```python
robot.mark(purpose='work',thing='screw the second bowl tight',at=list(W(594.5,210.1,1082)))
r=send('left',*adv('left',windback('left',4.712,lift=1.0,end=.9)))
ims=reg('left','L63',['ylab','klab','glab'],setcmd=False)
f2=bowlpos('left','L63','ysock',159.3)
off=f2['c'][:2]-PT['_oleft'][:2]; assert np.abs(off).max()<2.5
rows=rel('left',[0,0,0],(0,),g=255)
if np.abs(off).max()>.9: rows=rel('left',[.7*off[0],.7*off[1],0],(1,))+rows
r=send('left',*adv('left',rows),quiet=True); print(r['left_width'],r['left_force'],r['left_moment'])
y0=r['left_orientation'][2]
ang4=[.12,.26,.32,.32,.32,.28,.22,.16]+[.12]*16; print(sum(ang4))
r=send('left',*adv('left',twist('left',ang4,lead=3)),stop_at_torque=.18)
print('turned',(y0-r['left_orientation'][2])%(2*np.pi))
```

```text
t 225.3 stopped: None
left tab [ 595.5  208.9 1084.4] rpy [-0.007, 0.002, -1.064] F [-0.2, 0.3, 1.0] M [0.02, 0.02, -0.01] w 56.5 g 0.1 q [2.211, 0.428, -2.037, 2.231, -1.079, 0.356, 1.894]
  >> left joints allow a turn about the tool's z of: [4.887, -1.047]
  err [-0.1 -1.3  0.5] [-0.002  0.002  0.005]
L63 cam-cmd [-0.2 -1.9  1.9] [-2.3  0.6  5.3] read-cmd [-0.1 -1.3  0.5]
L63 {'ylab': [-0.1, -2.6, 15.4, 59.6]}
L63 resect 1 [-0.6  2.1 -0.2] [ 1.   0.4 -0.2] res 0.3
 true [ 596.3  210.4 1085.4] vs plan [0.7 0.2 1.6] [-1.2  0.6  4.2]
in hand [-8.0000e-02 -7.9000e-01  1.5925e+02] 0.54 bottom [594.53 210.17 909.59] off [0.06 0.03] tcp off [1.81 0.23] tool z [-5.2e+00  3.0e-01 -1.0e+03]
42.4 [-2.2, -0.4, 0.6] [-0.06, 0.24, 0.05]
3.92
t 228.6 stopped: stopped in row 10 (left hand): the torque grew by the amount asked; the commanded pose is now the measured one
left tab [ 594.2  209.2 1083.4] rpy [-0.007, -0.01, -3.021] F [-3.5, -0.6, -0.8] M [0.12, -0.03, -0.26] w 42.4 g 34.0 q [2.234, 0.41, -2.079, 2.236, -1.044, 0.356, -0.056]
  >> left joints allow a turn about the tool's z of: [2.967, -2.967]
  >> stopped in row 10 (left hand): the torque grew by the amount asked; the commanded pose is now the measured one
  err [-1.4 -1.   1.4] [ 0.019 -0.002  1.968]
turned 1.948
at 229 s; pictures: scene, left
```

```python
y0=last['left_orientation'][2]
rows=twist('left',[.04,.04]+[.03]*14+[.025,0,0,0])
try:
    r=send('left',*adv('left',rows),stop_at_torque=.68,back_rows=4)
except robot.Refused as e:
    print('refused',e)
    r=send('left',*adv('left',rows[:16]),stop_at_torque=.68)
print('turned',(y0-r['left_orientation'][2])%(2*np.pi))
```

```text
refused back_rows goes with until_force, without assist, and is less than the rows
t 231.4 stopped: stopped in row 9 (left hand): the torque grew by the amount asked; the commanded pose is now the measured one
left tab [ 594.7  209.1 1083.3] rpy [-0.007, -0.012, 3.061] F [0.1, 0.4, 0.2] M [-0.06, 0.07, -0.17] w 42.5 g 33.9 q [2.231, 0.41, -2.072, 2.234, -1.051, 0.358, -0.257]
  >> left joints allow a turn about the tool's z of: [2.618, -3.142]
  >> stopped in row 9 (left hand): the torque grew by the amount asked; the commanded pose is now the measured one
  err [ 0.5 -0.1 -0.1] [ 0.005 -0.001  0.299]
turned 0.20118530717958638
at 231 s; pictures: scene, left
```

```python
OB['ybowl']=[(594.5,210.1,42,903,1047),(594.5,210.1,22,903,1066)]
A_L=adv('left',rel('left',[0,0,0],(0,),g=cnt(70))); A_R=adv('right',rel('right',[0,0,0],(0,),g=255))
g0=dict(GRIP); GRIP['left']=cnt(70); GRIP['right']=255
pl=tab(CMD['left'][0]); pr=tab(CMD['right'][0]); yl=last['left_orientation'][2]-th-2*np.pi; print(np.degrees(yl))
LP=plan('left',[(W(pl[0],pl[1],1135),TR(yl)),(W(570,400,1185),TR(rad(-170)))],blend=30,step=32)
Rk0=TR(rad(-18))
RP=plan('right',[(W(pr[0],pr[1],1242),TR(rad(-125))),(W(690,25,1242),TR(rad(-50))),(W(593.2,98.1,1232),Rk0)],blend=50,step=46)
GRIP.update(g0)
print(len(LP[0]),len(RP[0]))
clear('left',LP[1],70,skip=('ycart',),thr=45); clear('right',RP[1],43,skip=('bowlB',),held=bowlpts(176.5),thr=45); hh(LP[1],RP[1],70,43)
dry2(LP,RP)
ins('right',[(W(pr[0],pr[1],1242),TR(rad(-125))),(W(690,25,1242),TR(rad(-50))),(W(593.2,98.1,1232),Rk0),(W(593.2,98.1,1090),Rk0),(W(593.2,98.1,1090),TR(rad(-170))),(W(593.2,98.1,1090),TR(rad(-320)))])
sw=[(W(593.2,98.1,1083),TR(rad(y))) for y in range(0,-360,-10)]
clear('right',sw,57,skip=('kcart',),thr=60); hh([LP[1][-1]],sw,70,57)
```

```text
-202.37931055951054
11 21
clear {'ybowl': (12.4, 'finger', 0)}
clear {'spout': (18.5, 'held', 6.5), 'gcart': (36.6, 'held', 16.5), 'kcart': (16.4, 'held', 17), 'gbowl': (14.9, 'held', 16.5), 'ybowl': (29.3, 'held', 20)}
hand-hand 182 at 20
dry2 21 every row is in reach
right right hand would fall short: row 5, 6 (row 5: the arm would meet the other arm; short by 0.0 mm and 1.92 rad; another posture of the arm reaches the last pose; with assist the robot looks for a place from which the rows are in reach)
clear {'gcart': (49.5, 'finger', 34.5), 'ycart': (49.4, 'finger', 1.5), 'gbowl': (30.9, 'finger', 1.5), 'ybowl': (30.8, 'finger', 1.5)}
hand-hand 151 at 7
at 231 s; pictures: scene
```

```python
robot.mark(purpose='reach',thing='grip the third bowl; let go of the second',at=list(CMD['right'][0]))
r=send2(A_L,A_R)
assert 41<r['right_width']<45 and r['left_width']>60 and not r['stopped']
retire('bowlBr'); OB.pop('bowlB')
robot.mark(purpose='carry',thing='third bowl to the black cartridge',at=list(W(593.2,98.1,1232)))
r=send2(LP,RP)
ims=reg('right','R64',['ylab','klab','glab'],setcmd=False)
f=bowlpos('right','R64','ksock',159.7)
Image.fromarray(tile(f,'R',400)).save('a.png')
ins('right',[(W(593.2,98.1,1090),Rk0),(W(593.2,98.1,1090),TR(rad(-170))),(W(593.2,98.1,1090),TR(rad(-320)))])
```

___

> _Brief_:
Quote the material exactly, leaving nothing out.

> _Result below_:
```python
robot.mark(purpose='work',thing='screw the second bowl tight',at=list(W(594.5,210.1,1082)))
r=send('left',*adv('left',windback('left',4.712,lift=1.0,end=.9)))
ims=reg('left','L63',['ylab','klab','glab'],setcmd=False)
f2=bowlpos('left','L63','ysock',159.3)
off=f2['c'][:2]-PT['_oleft'][:2]; assert np.abs(off).max()<2.5
rows=rel('left',[0,0,0],(0,),g=255)
if np.abs(off).max()>.9: rows=rel('left',[.7*off[0],.7*off[1],0],(1,))+rows
r=send('left',*adv('left',rows),quiet=True); print(r['left_width'],r['left_force'],r['left_moment'])
y0=r['left_orientation'][2]
ang4=[.12,.26,.32,.32,.32,.28,.22,.16]+[.12]*16; print(sum(ang4))
r=send('left',*adv('left',twist('left',ang4,lead=3)),stop_at_torque=.18)
print('turned',(y0-r['left_orientation'][2])%(2*np.pi))
```

```text
t 225.3 stopped: None
left tab [ 595.5  208.9 1084.4] rpy [-0.007, 0.002, -1.064] F [-0.2, 0.3, 1.0] M [0.02, 0.02, -0.01] w 56.5 g 0.1 q [2.211, 0.428, -2.037, 2.231, -1.079, 0.356, 1.894]
  >> left joints allow a turn about the tool's z of: [4.887, -1.047]
  err [-0.1 -1.3  0.5] [-0.002  0.002  0.005]
L63 cam-cmd [-0.2 -1.9  1.9] [-2.3  0.6  5.3] read-cmd [-0.1 -1.3  0.5]
L63 {'ylab': [-0.1, -2.6, 15.4, 59.6]}
L63 resect 1 [-0.6  2.1 -0.2] [ 1.   0.4 -0.2] res 0.3
 true [ 596.3  210.4 1085.4] vs plan [0.7 0.2 1.6] [-1.2  0.6  4.2]
in hand [-8.0000e-02 -7.9000e-01  1.5925e+02] 0.54 bottom [594.53 210.17 909.59] off [0.06 0.03] tcp off [1.81 0.23] tool z [-5.2e+00  3.0e-01 -1.0e+03]
42.4 [-2.2, -0.4, 0.6] [-0.06, 0.24, 0.05]
3.92
t 228.6 stopped: stopped in row 10 (left hand): the torque grew by the amount asked; the commanded pose is now the measured one
left tab [ 594.2  209.2 1083.4] rpy [-0.007, -0.01, -3.021] F [-3.5, -0.6, -0.8] M [0.12, -0.03, -0.26] w 42.4 g 34.0 q [2.234, 0.41, -2.079, 2.236, -1.044, 0.356, -0.056]
  >> left joints allow a turn about the tool's z of: [2.967, -2.967]
  >> stopped in row 10 (left hand): the torque grew by the amount asked; the commanded pose is now the measured one
  err [-1.4 -1.   1.4] [ 0.019 -0.002  1.968]
turned 1.948
at 229 s; pictures: scene, left
```

```python
y0=last['left_orientation'][2]
rows=twist('left',[.04,.04]+[.03]*14+[.025,0,0,0])
try:
    r=send('left',*adv('left',rows),stop_at_torque=.68,back_rows=4)
except robot.Refused as e:
    print('refused',e)
    r=send('left',*adv('left',rows[:16]),stop_at_torque=.68)
print('turned',(y0-r['left_orientation'][2])%(2*np.pi))
```

```text
refused back_rows goes with until_force, without assist, and is less than the rows
t 231.4 stopped: stopped in row 9 (left hand): the torque grew by the amount asked; the commanded pose is now the measured one
left tab [ 594.7  209.1 1083.3] rpy [-0.007, -0.012, 3.061] F [0.1, 0.4, 0.2] M [-0.06, 0.07, -0.17] w 42.5 g 33.9 q [2.231, 0.41, -2.072, 2.234, -1.051, 0.358, -0.257]
  >> left joints allow a turn about the tool's z of: [2.618, -3.142]
  >> stopped in row 9 (left hand): the torque grew by the amount asked; the commanded pose is now the measured one
  err [ 0.5 -0.1 -0.1] [ 0.005 -0.001  0.299]
turned 0.20118530717958638
at 231 s; pictures: scene, left
```

```python
OB['ybowl']=[(594.5,210.1,42,903,1047),(594.5,210.1,22,903,1066)]
A_L=adv('left',rel('left',[0,0,0],(0,),g=cnt(70))); A_R=adv('right',rel('right',[0,0,0],(0,),g=255))
g0=dict(GRIP); GRIP['left']=cnt(70); GRIP['right']=255
pl=tab(CMD['left'][0]); pr=tab(CMD['right'][0]); yl=last['left_orientation'][2]-th-2*np.pi; print(np.degrees(yl))
LP=plan('left',[(W(pl[0],pl[1],1135),TR(yl)),(W(570,400,1185),TR(rad(-170)))],blend=30,step=32)
Rk0=TR(rad(-18))
RP=plan('right',[(W(pr[0],pr[1],1242),TR(rad(-125))),(W(690,25,1242),TR(rad(-50))),(W(593.2,98.1,1232),Rk0)],blend=50,step=46)
GRIP.update(g0)
print(len(LP[0]),len(RP[0]))
clear('left',LP[1],70,skip=('ycart',),thr=45); clear('right',RP[1],43,skip=('bowlB',),held=bowlpts(176.5),thr=45); hh(LP[1],RP[1],70,43)
dry2(LP,RP)
ins('right',[(W(pr[0],pr[1],1242),TR(rad(-125))),(W(690,25,1242),TR(rad(-50))),(W(593.2,98.1,1232),Rk0),(W(593.2,98.1,1090),Rk0),(W(593.2,98.1,1090),TR(rad(-170))),(W(593.2,98.1,1090),TR(rad(-320)))])
sw=[(W(593.2,98.1,1083),TR(rad(y))) for y in range(0,-360,-10)]
clear('right',sw,57,skip=('kcart',),thr=60); hh([LP[1][-1]],sw,70,57)
```

```text
-202.37931055951054
11 21
clear {'ybowl': (12.4, 'finger', 0)}
clear {'spout': (18.5, 'held', 6.5), 'gcart': (36.6, 'held', 16.5), 'kcart': (16.4, 'held', 17), 'gbowl': (14.9, 'held', 16.5), 'ybowl': (29.3, 'held', 20)}
hand-hand 182 at 20
dry2 21 every row is in reach
right right hand would fall short: row 5, 6 (row 5: the arm would meet the other arm; short by 0.0 mm and 1.92 rad; another posture of the arm reaches the last pose; with assist the robot looks for a place from which the rows are in reach)
clear {'gcart': (49.5, 'finger', 34.5), 'ycart': (49.4, 'finger', 1.5), 'gbowl': (30.9, 'finger', 1.5), 'ybowl': (30.8, 'finger', 1.5)}
hand-hand 151 at 7
at 231 s; pictures: scene
```

```python
robot.mark(purpose='reach',thing='grip the third bowl; let go of the second',at=list(CMD['right'][0]))
r=send2(A_L,A_R)
assert 41<r['right_width']<45 and r['left_width']>60 and not r['stopped']
retire('bowlBr'); OB.pop('bowlB')
robot.mark(purpose='carry',thing='third bowl to the black cartridge',at=list(W(593.2,98.1,1232)))
r=send2(LP,RP)
ims=reg('right','R64',['ylab','klab','glab'],setcmd=False)
f=bowlpos('right','R64','ksock',159.7)
Image.fromarray(tile(f,'R',400)).save('a.png')
ins('right',[(W(593.2,98.1,1090),Rk0),(W(593.2,98.1,1090),TR(rad(-170))),(W(593.2,98.1,1090),TR(rad(-320)))])
```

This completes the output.